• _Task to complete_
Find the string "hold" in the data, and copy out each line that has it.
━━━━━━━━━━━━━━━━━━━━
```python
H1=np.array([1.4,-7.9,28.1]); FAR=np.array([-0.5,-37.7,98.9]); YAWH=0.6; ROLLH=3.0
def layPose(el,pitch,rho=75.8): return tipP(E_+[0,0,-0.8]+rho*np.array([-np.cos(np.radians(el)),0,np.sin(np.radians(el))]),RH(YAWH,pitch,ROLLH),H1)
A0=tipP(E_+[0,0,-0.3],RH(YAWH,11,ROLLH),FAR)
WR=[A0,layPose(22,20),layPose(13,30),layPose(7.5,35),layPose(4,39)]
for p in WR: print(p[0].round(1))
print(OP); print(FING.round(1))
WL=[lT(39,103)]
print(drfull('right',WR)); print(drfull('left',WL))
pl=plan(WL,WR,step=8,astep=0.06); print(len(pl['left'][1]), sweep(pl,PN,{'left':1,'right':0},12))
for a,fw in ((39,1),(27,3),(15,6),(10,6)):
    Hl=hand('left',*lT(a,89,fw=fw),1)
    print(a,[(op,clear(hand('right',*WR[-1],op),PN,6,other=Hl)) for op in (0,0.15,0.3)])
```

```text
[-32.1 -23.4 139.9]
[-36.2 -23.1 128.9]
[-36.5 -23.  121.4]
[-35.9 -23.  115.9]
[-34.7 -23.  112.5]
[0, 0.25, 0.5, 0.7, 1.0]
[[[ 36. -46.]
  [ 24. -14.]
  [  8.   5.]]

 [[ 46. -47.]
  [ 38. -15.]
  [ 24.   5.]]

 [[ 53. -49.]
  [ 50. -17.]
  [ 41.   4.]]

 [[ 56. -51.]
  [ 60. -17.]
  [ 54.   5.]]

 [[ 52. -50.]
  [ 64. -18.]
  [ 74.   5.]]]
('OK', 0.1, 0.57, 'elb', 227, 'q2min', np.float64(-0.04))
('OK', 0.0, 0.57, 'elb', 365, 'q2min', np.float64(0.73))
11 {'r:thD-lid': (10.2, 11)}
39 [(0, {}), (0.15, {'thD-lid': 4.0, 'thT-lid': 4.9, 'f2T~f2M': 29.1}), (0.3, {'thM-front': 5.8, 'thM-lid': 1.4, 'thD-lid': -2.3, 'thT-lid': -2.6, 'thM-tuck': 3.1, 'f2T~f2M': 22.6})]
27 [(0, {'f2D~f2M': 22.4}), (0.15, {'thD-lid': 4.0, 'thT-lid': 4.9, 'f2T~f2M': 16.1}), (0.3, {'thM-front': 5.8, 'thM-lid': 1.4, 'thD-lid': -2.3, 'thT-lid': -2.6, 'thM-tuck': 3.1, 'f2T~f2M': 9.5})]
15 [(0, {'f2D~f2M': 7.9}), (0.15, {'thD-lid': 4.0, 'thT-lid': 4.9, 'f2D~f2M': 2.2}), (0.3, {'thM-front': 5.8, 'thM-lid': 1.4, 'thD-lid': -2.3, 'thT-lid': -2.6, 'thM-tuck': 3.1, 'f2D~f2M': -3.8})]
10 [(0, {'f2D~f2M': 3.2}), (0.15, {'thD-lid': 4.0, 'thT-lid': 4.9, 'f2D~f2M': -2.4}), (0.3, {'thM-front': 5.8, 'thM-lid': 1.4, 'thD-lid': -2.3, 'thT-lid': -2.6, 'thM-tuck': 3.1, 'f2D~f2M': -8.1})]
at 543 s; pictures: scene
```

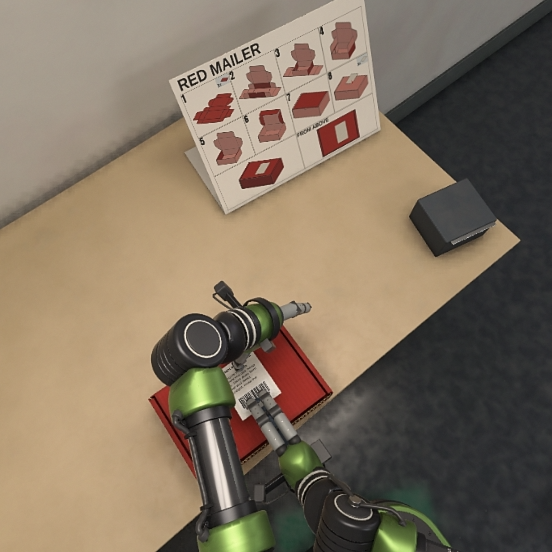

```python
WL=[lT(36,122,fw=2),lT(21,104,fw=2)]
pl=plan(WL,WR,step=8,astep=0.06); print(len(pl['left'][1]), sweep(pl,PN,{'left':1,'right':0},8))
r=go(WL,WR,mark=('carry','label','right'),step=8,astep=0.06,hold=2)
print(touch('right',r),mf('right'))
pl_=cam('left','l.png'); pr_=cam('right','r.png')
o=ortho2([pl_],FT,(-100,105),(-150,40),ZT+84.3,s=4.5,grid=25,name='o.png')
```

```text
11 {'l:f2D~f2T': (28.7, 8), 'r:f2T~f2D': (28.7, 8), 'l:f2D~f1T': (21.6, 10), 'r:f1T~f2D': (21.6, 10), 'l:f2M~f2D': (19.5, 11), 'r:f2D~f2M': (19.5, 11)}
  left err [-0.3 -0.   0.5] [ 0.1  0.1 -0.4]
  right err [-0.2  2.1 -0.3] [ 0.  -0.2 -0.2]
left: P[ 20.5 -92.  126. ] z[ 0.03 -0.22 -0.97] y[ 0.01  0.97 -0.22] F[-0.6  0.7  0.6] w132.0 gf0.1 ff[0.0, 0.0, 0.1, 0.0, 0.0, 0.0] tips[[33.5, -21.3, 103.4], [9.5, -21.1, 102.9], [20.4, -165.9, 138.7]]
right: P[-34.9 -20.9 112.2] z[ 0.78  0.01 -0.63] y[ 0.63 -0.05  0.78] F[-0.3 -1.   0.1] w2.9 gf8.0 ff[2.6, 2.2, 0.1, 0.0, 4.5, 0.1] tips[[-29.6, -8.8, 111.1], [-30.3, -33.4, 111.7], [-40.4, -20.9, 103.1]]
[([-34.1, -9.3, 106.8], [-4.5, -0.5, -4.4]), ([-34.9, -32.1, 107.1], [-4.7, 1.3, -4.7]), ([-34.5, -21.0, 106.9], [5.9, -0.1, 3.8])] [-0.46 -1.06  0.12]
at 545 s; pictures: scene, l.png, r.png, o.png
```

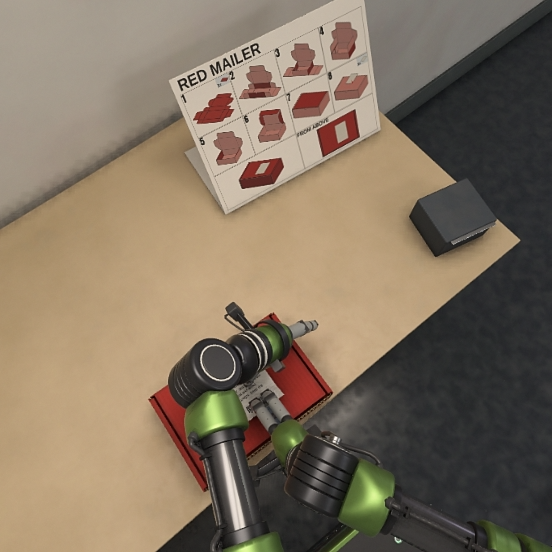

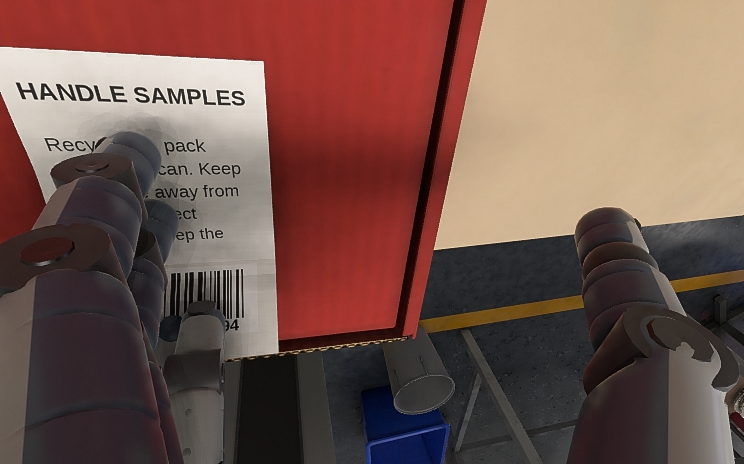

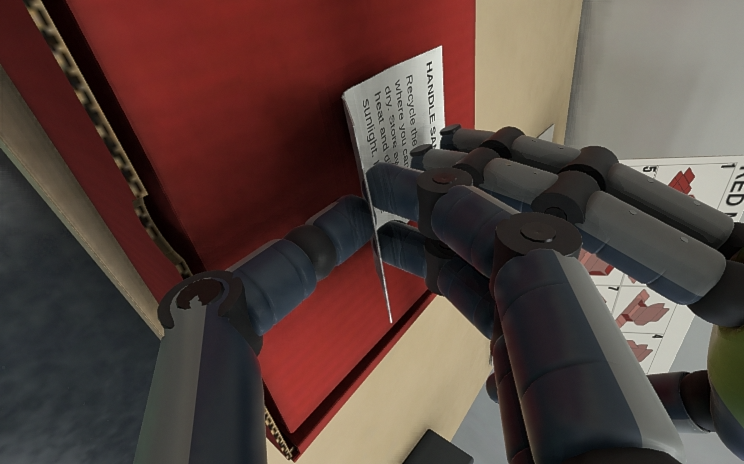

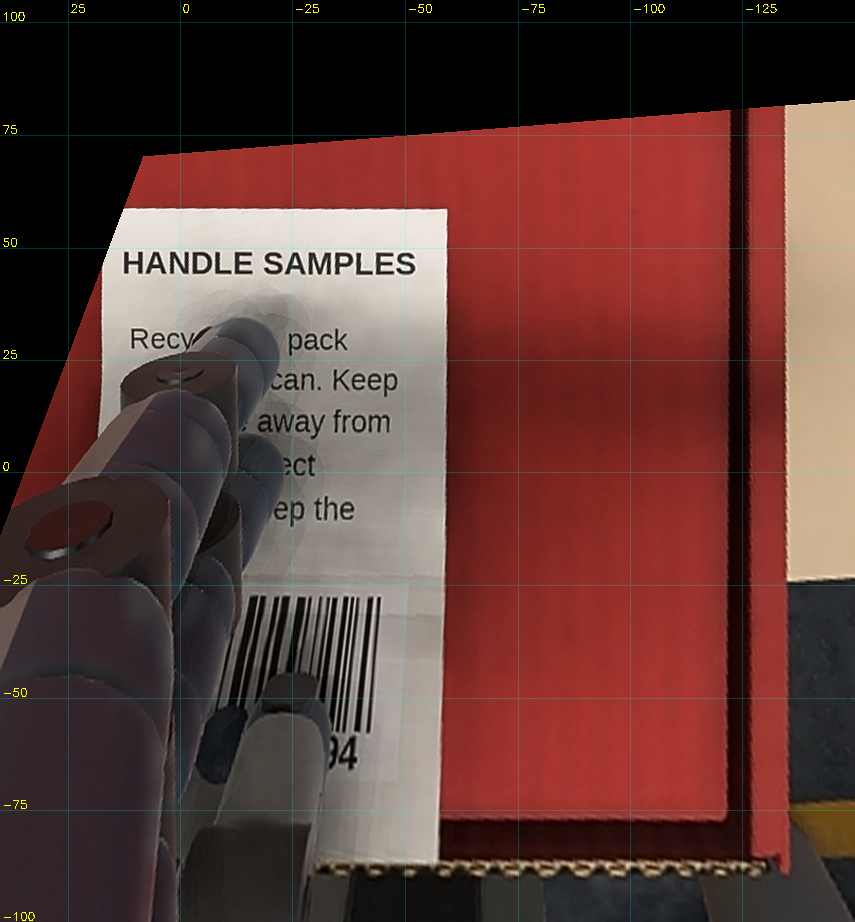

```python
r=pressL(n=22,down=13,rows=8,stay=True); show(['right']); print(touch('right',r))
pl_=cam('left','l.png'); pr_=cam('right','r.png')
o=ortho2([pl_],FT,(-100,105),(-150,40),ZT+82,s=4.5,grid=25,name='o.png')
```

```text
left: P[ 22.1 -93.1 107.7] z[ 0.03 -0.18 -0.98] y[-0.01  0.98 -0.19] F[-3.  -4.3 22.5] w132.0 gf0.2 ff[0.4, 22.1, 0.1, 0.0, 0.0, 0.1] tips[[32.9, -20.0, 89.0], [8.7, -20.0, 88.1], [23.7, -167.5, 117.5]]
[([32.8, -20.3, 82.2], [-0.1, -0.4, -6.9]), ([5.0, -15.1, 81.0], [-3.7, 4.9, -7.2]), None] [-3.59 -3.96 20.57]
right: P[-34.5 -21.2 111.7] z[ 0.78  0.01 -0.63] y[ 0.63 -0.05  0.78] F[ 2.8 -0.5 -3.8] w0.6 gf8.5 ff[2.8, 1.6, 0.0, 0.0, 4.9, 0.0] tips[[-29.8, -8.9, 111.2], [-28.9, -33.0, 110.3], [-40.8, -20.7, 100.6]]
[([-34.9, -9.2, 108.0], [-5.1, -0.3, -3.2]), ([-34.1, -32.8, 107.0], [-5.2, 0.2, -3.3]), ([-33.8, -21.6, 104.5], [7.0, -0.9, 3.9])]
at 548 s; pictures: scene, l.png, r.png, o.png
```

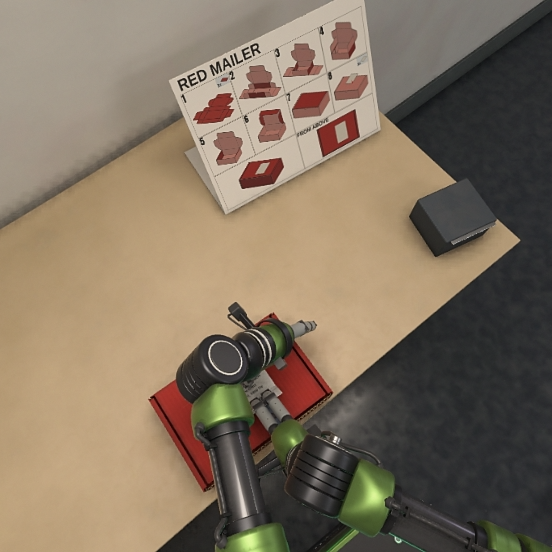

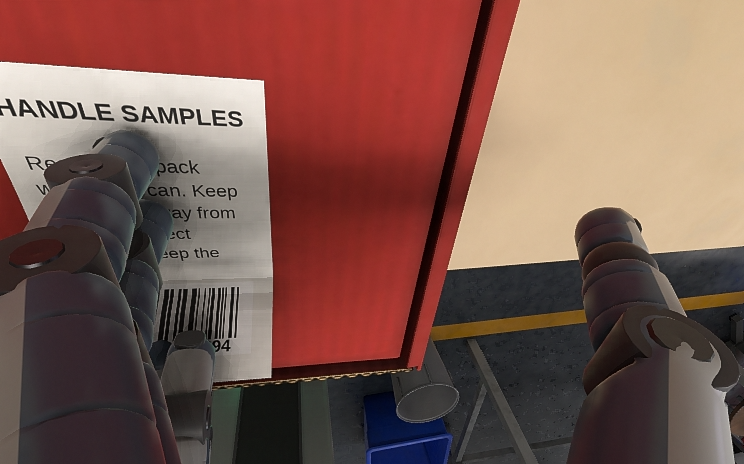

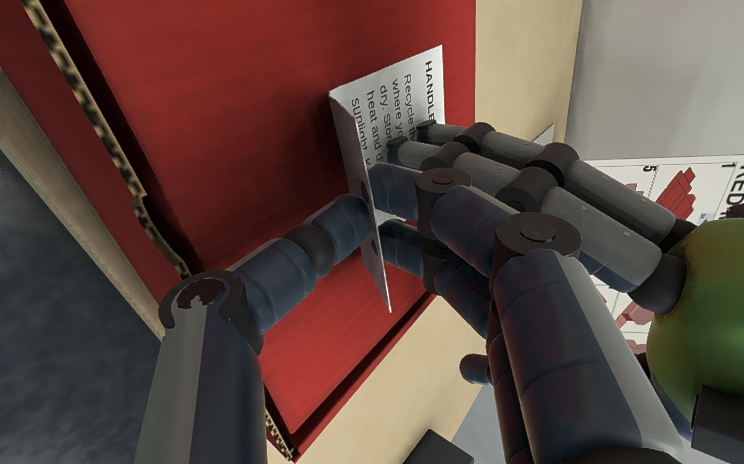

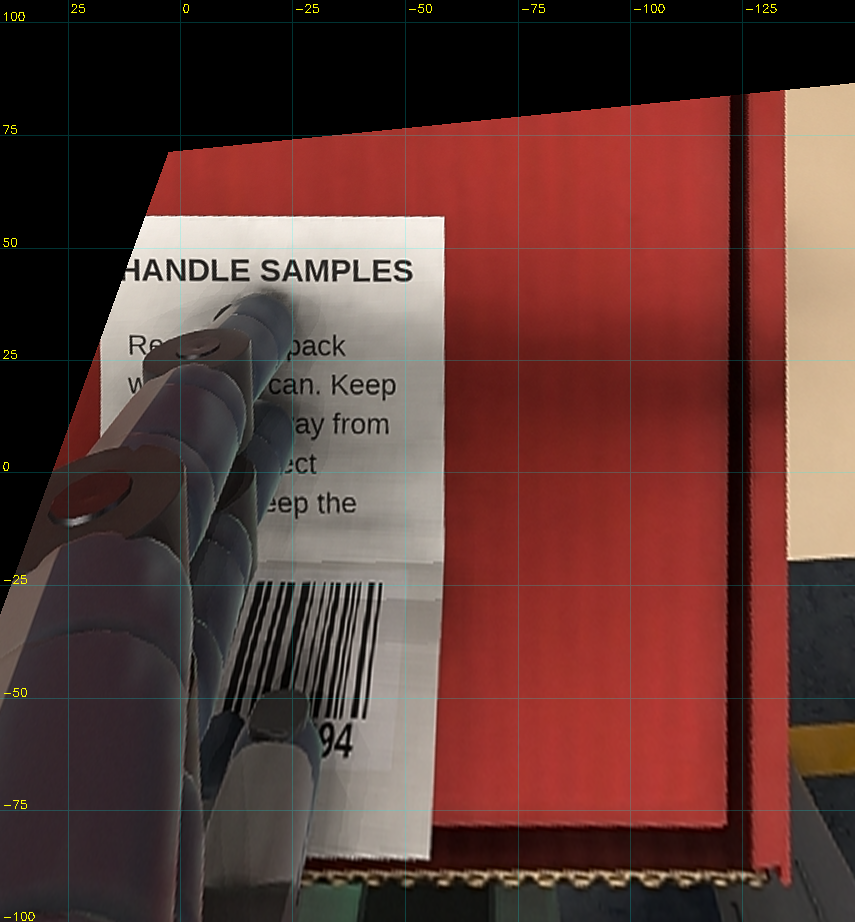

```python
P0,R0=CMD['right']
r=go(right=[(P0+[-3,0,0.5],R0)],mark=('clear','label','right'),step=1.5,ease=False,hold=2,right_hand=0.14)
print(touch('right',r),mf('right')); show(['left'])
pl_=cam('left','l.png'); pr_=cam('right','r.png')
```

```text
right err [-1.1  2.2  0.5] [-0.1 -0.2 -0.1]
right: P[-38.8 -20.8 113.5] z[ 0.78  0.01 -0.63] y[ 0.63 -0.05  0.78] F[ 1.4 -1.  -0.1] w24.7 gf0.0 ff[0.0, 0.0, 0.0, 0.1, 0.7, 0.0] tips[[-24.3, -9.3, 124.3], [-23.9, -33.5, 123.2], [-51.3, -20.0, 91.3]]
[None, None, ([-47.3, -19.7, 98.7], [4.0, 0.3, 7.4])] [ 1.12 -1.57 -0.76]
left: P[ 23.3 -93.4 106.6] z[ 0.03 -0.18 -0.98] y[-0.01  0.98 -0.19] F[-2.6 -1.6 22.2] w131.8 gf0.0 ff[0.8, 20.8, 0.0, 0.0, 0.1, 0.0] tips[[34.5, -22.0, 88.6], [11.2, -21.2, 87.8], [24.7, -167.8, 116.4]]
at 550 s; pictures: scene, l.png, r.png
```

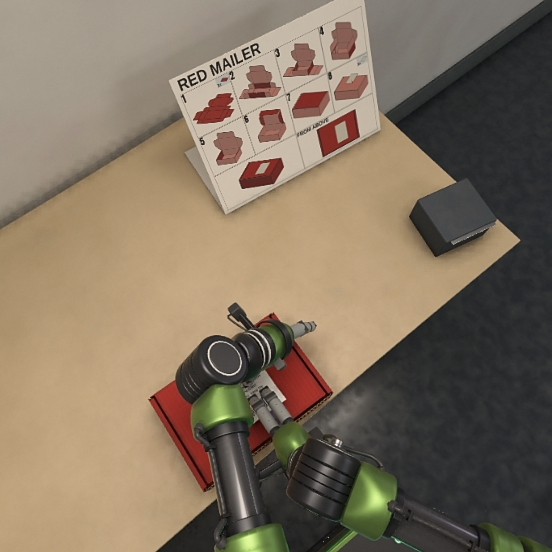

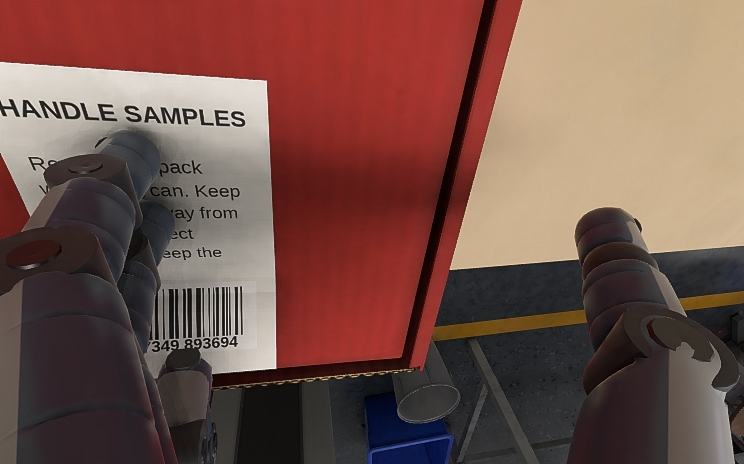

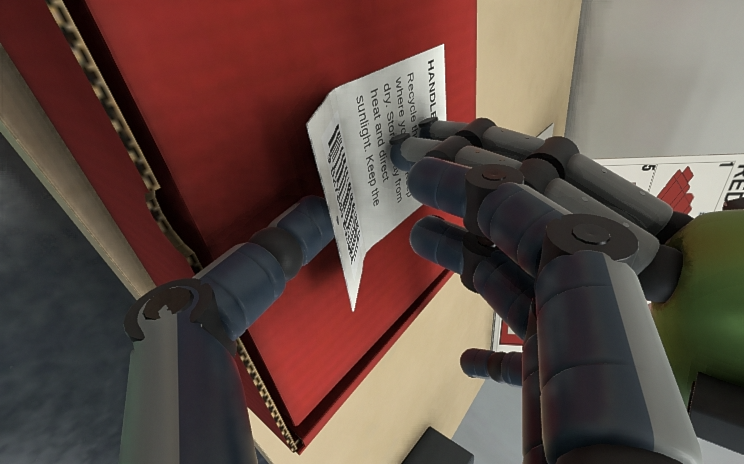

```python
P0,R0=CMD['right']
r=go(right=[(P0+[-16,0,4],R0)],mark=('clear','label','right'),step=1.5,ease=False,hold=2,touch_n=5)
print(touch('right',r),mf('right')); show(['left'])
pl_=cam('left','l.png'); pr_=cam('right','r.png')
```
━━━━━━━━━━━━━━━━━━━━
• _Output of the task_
r=go(WL,WR,mark=('carry','label','right'),step=8,astep=0.06,hold=2)
r=go(right=[(P0+[-3,0,0.5],R0)],mark=('clear','label','right'),step=1.5,ease=False,hold=2,right_hand=0.14)
r=go(right=[(P0+[-16,0,4],R0)],mark=('clear','label','right'),step=1.5,ease=False,hold=2,touch_n=5)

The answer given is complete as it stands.